New Pa. guidelines allow for families, others to provide in-person care at nursing homes

Dr. Rachel Levine, secretary of the Pennsylvania Department of Health, speaks during a press conference addressing the 2019 Novel Coronavirus (COVID-19) in Pennsylvania, inside PEMA headquarters on Tuesday, August 18, 2020.

Pennsylvanians will soon be permitted to personally care for ailing loved ones in nursing homes, state officials announced Thursday, as the Department of Health published new COVID-19 guidance for long-term care facilities that also includes updated testing standards for residents and staff.

The new guidelines will allow what the state calls “compassionate caregivers” – oftentimes friends or family members – to visit nursing home residents if the caregiver has tested negative for COVID-19 in the last seven days, state Health Secretary Dr. Rachel Levine said. 

Nursing home residents will be allowed to receive compassionate care visitors if staff say their condition is deteriorating.

“[Compassionate caregivers] play really a very important role in improving residents’ mental, emotional, and physical health care,” Levine told reporters during a briefing at the Pennsylvania Emergency Management Agency headquarters in suburban Harrisburg. 

The new guidelines for Pennsylvania’s nursing homes, which are licensed and regulated by the Department of Health, come after the state completed universal testing in long-term care facilities to contain a series of deadly outbreaks.

The state issued the universal testing mandate in June and completed it more than eight weeks later, at the end of July. 

State data show that 21,149 residents and 4,534 staff in nursing and personal care homes have tested positive for COVID-19 since March, and that a cumulative 5,213 have died.  

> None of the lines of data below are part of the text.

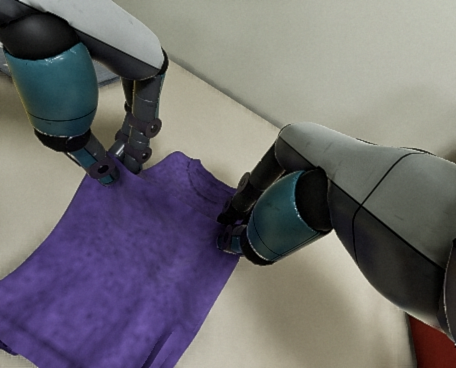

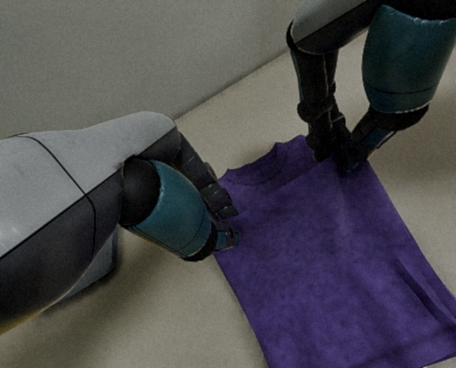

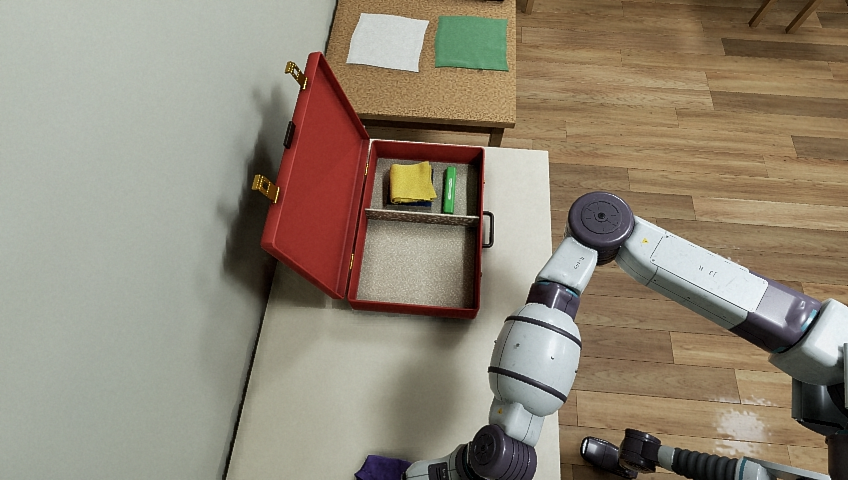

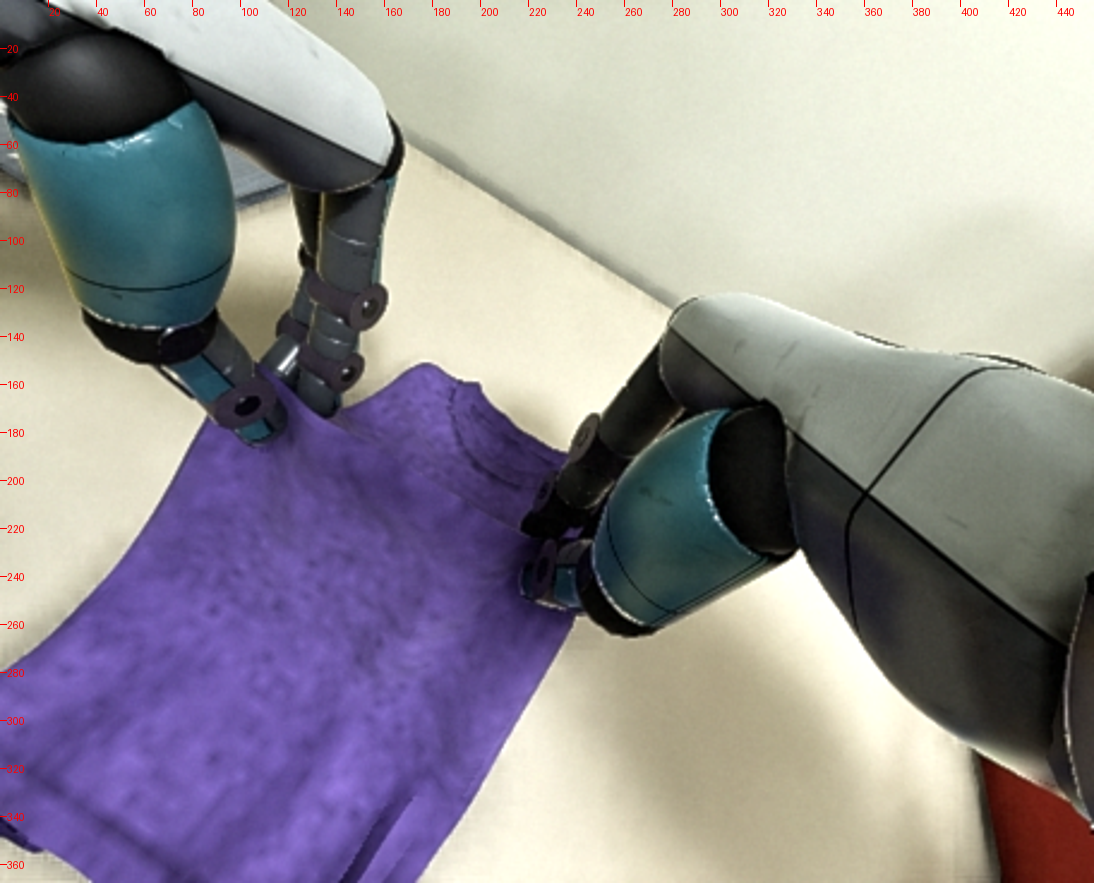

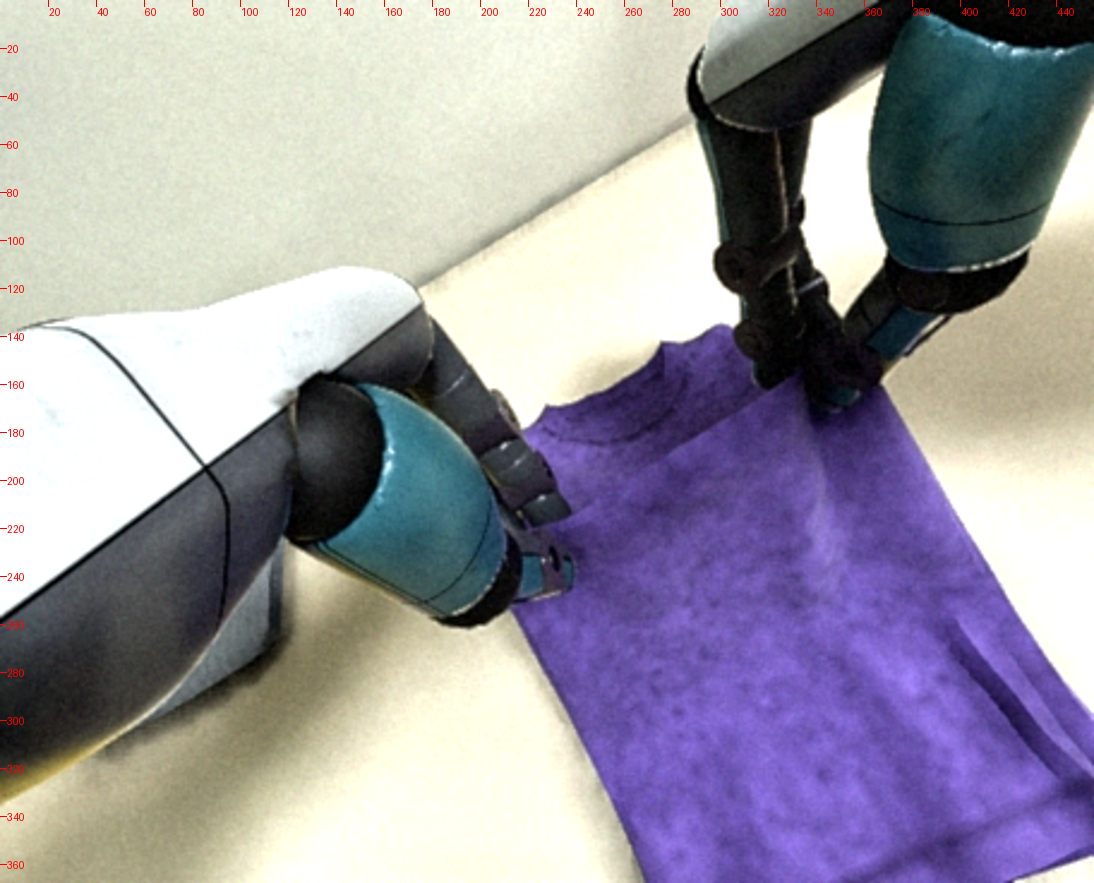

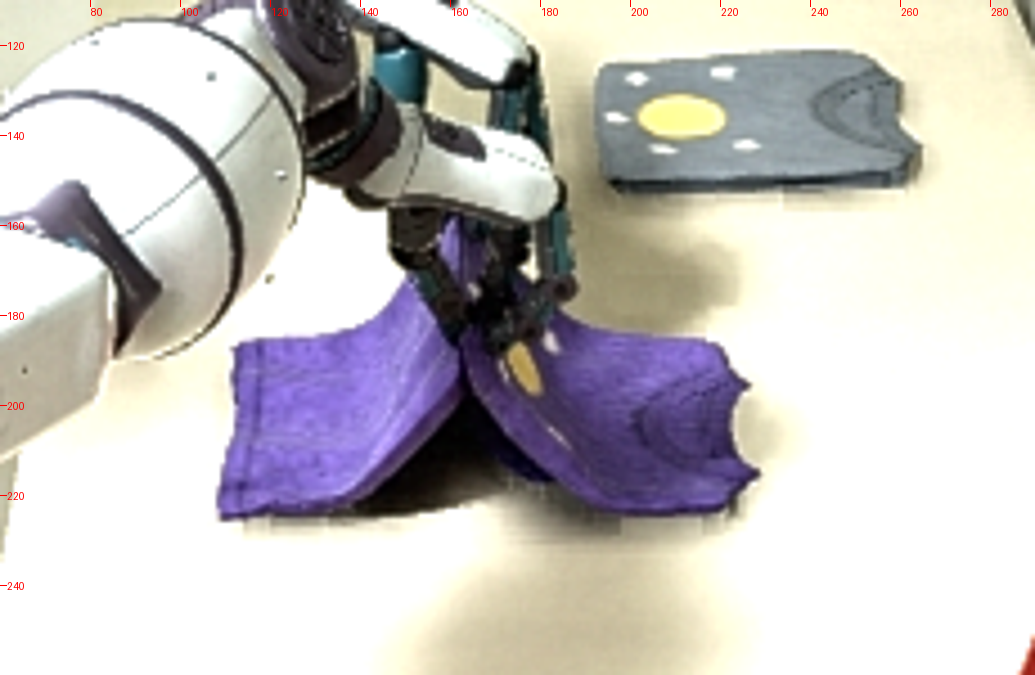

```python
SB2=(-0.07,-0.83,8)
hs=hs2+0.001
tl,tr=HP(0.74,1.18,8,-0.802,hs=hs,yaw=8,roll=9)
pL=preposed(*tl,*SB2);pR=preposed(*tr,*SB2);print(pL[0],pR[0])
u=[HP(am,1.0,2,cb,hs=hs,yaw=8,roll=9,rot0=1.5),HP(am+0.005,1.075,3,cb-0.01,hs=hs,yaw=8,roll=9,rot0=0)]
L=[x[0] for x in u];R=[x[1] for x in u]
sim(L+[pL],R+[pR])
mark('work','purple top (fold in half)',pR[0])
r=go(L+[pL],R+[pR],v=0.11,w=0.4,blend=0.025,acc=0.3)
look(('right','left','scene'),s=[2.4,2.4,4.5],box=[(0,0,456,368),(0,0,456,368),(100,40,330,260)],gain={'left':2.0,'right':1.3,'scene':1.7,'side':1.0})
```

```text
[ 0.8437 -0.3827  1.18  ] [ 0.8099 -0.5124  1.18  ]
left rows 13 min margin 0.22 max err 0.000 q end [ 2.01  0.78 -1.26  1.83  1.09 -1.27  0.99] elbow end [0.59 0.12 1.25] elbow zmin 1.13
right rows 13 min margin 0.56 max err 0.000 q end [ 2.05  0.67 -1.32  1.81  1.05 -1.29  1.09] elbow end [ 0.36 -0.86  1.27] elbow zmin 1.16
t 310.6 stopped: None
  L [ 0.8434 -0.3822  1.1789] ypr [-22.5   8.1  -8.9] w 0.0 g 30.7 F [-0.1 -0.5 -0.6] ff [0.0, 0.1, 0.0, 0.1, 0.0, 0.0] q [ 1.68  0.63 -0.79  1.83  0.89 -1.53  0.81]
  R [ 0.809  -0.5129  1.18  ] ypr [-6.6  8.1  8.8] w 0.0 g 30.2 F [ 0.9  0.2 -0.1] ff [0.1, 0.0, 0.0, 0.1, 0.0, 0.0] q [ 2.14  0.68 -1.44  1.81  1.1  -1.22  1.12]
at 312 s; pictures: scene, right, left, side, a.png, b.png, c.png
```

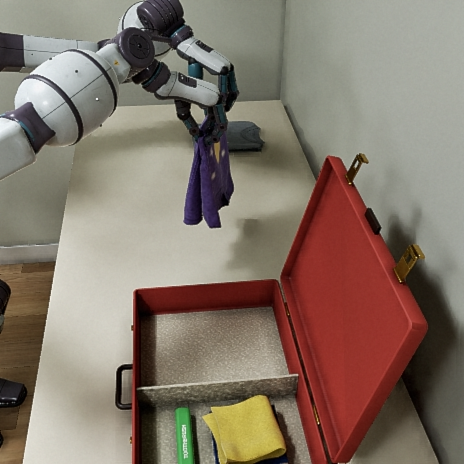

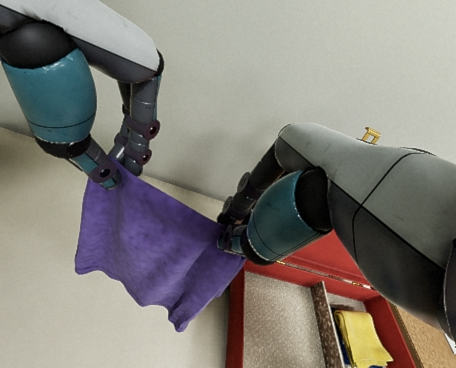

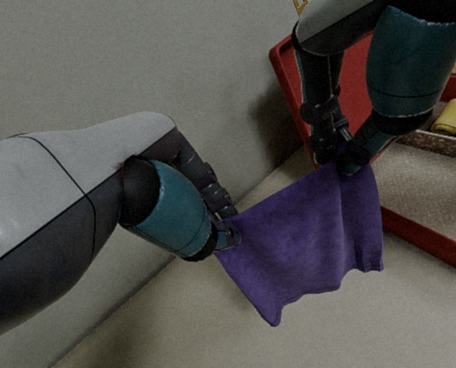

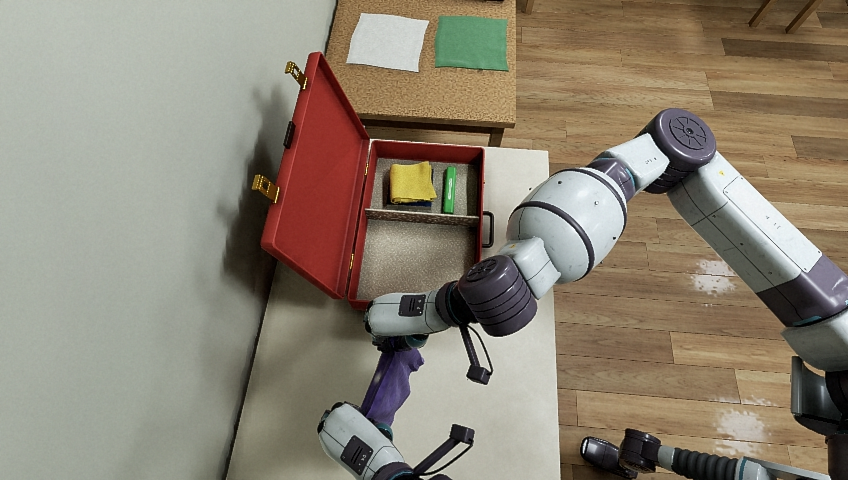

Levine said Thursday that the state would order universal testing at specific facilities in the future in response to outbreaks. It would also continue to prioritize nursing home staff and residents for testing, and test them immediately if they develop symptoms, she said.

Statewide, nursing homes staff will undergo testing every four weeks at a minimum, even if they are asymptomatic. 

Testing among staff will be more frequent in counties that have moderate to high rates of community transmission based on the Department of Health’s COVID-19 data collection. 

Levine said the new guidelines hew closely to recommendations from the federal Centers for Medicare & Medicaid Services, which sets quality standards for the nation’s long-term care facilities. 

COVID-19 testing declined slightly nationwide and in Pennsylvania in August, data from the COVID Tracking Project show. 

Levine said the new guidelines were not influenced by a shortage of testing materials, adding that nursing homes statewide would soon rely on new, rapid-turnaround antigen tests that have received federal approval this summer. 

All 693 nursing homes in the state will soon receive antigen test machines from the federal government to administer their own tests, Levine said. 

The antigen tests differ from the ones Pennsylvania has relied on since March, which detect COVID-19 through DNA sequencing and are considered the gold standard of diagnostic testing. 

But the new tests are still considered highly accurate, according to the Mayo Clinic, even though they may produce more false-negatives than other diagnostic tests.

“[This] will increase the ability for us to do more and more diagnostic testing,” Levine said. “They’re fast, they’re less expensive, and they’re easier to use.”